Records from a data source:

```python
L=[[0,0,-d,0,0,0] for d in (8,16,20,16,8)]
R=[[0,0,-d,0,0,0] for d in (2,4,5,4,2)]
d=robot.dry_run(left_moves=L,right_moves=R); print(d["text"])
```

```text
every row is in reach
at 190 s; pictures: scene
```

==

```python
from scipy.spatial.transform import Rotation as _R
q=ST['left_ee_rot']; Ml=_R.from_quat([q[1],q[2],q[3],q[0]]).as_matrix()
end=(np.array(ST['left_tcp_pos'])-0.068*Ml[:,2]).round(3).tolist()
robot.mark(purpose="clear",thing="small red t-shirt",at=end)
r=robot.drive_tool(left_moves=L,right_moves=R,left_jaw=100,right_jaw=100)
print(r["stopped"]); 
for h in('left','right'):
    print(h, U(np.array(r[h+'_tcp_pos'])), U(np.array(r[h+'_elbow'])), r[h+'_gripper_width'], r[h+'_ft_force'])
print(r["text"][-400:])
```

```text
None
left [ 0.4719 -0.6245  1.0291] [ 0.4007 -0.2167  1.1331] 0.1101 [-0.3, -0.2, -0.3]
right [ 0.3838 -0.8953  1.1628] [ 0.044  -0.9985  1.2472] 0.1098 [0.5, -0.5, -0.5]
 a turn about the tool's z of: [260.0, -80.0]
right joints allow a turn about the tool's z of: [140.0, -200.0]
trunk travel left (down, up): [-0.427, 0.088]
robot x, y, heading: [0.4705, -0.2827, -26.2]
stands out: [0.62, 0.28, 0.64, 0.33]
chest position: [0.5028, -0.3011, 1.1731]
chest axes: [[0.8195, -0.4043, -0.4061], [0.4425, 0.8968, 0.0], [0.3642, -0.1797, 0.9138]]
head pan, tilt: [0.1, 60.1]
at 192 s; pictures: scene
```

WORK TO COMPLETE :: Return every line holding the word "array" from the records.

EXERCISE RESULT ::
end=(np.array(ST['left_tcp_pos'])-0.068*Ml[:,2]).round(3).tolist()
    print(h, U(np.array(r[h+'_tcp_pos'])), U(np.array(r[h+'_elbow'])), r[h+'_gripper_width'], r[h+'_ft_force'])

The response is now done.